SAPIEN Press e-books are currently formatted as PDF files. Therefore, any PDF reader should be able to display our files so that you can read them. Of course, depending on your device, “your milage may vary.”
Let’s take a look at how the Apple iPad handles our e-books. The Apple iPad has a 9.7″ (diagonal) display with a resolution of 1024×768. There are several applications that can display PDF files available on the iPad including DropBox, an awesome tool for accessing files across various devices including your PC, Mac, iPhone, iPod and iPad. Recently, Apple updated its iBooks e-book reader to display PDF files, and it does a great job doing so.
Getting the PDF onto the iPad/iPhone/iPod is very easy. You can simply drop the PDF file into iTunes then sync the device. This places the e-book directly into iBooks. An alternate method is to drop the e-book onto DropBox on your computer. Then open it with DropBox on the iPad. There you can view it either with the DropBox PDF viewer or tell DropBox to open the file with iBooks.
Above is an image of our Windows PowerShell e-book as displayed vertically in iBooks on an iPad. For most people, this is quite readable. For those of you with failing eyes like mine, this is a bit too small. iBooks helps with that by allowing you to pinch-zoom to enlarge the image.
Above is a zoomed in horizontal image of the same text as before. VERY easy to read and quite clear!

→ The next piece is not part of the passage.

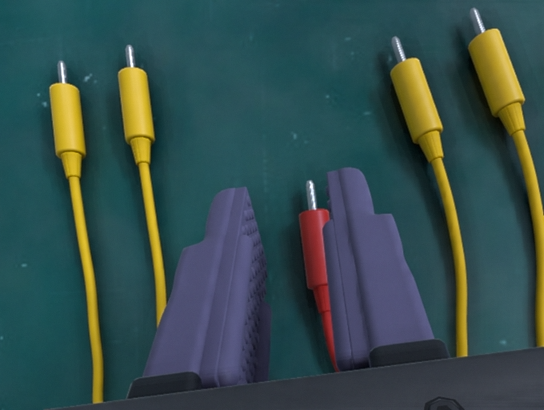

Navigating through the PDF is also quite easy. Moving from one page to the next is done by simply swiping with your finger from right to left, or left to right to go to the previous page. You can also tap the right or left margins to transition to the next/previous page.
Tap at the top of the screen and a tool bar pops up with buttons to control brightness, add bookmarks, search and display thumbnails of the pages. Using this feature, you can navigate the thumbnails to the Table of Contents. Display that page and even use the built in hyper-links to quickly navigate to another topic simply by tapping on the topic name!

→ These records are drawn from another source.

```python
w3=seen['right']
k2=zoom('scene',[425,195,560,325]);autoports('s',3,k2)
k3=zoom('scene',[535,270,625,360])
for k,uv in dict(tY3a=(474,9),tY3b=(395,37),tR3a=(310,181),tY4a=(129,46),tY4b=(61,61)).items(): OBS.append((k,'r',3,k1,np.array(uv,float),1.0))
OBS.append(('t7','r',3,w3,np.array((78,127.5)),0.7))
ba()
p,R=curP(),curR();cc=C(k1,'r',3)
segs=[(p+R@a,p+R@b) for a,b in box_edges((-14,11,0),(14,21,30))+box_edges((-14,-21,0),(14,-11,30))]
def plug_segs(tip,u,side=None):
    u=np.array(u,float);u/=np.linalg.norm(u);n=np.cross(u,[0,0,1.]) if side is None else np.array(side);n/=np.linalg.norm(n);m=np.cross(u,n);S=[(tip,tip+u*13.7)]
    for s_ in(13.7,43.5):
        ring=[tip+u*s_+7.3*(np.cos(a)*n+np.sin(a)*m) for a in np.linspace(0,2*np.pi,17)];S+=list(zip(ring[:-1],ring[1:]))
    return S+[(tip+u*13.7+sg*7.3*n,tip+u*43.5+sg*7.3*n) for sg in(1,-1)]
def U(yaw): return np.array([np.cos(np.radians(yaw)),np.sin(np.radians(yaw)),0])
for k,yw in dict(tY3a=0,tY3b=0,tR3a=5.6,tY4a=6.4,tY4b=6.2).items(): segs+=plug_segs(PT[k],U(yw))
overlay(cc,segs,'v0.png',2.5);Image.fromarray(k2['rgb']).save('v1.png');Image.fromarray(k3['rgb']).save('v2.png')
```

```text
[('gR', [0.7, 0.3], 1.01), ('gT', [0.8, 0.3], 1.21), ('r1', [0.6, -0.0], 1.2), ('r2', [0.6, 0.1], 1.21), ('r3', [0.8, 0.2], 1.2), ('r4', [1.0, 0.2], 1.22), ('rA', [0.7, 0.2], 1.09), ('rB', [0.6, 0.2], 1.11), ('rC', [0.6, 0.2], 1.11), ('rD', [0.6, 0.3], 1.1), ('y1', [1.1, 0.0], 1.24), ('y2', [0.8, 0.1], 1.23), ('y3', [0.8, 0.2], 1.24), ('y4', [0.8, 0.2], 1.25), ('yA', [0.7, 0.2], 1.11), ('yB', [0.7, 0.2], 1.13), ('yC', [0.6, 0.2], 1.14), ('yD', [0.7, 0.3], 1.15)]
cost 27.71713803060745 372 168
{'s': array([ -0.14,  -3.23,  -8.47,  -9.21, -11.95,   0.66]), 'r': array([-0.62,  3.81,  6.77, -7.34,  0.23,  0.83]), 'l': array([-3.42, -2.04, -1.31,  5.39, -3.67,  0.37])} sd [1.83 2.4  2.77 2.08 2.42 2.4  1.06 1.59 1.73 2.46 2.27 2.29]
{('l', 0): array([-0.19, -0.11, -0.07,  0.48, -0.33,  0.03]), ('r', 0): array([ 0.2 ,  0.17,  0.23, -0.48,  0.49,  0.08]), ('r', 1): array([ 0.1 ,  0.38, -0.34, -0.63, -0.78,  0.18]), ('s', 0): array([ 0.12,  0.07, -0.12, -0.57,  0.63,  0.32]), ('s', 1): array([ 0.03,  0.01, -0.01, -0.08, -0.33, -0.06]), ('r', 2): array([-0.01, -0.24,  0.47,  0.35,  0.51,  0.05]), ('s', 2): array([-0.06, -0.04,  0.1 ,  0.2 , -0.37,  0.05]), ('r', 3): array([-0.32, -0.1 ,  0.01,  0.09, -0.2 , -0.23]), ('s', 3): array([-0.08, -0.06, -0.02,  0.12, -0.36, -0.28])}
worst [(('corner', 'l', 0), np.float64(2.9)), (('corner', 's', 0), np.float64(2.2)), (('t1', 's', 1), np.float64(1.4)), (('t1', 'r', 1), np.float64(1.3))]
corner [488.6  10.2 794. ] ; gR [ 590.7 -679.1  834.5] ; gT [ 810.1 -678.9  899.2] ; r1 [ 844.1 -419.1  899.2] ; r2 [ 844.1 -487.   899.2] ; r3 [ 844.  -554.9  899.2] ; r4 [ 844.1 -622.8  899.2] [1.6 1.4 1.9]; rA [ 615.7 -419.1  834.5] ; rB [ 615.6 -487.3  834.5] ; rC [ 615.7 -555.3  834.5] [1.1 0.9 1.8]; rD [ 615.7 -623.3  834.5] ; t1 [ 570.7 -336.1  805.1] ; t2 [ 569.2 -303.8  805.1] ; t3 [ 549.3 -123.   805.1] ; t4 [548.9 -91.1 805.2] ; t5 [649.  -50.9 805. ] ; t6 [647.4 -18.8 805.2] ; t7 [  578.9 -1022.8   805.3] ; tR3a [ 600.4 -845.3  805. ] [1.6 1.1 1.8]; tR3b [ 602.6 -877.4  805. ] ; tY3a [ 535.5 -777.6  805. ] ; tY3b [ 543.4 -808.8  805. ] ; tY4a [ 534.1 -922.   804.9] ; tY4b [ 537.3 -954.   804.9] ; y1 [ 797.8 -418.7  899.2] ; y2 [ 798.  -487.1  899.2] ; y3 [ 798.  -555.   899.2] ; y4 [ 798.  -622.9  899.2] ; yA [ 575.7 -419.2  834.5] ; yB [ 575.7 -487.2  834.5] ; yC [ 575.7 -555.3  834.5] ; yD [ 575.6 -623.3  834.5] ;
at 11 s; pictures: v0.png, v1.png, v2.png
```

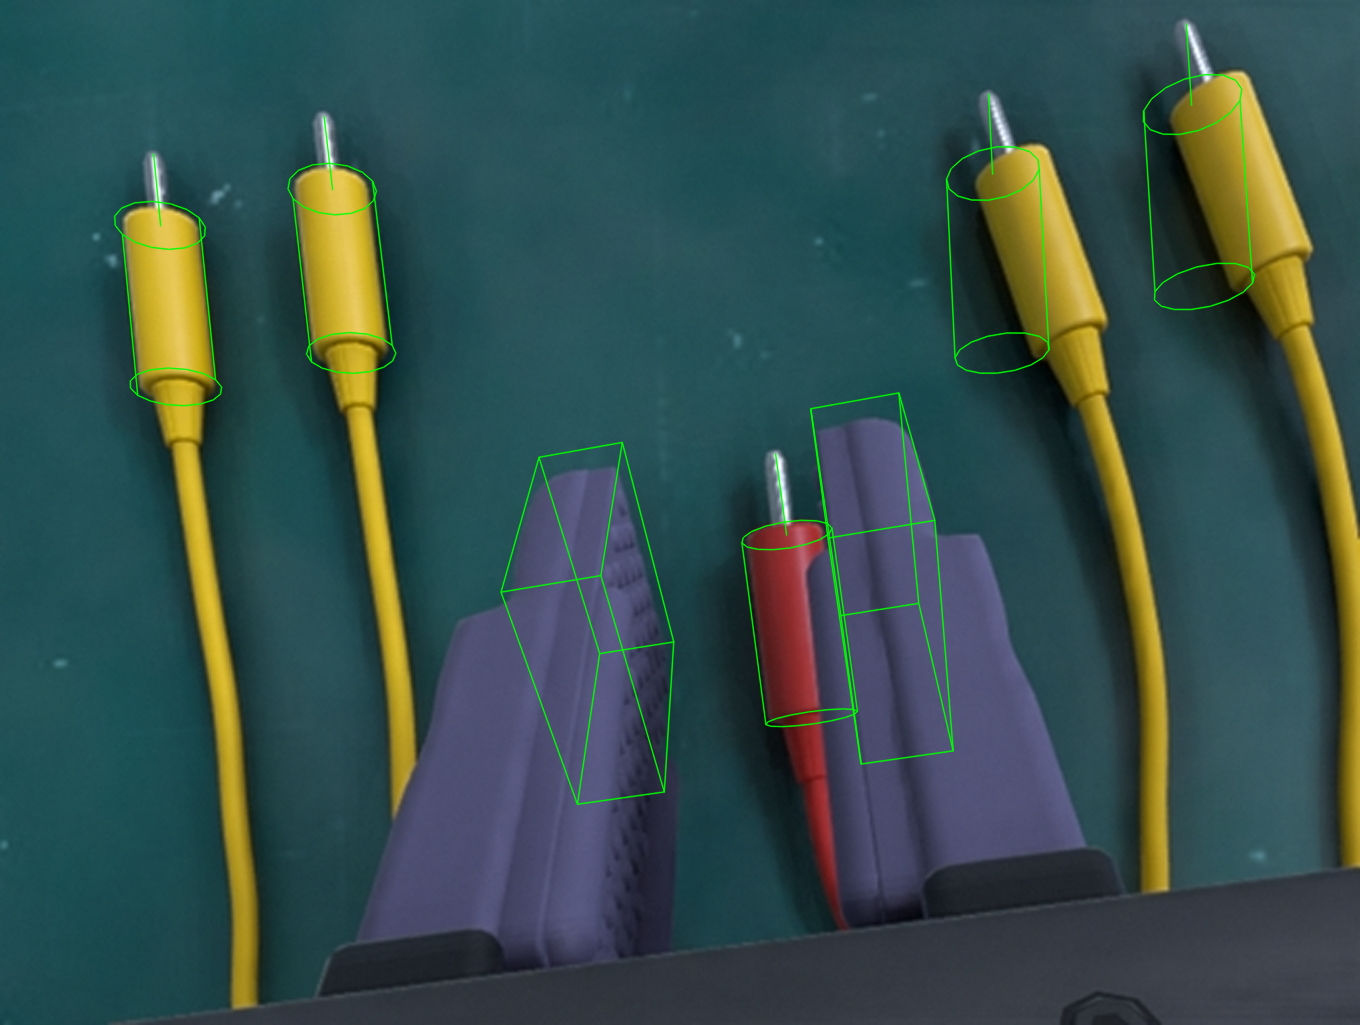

The Apple iPhone 4 has a 3.5″ (diagonal) display with 960×640 resolution. Older versions of the iPhone and iPod Touch have the same size display at 480×320 resolution. Below is an image of the same e-book as viewed in iBooks on an iPhone 4.
This image is quite small, not readable for my eyes. But again, you can pinch-zoom to make it bigger. You can scroll the text around with your finger to view any text that has been clipped due to the zooming.

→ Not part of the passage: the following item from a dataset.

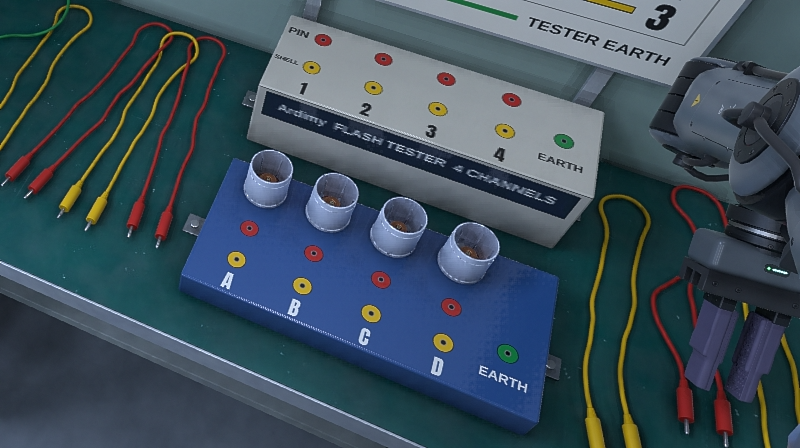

Unfortunately, we do not have the option to change the actual font size in our PDFs. While this would also aid in the reading of the text, it plays havoc with our code formatting. SAPIEN is experimenting with various tools that would help us transfer our PDFs to ePub format (the supported format for iBooks, Sony eReader and the Nook.) Once we can create properly formatted e-books using these tools, we hope to offer our e-books in the ePub format. This would give our users a wide variety of devices from which they can read their SAPIEN Press e-books.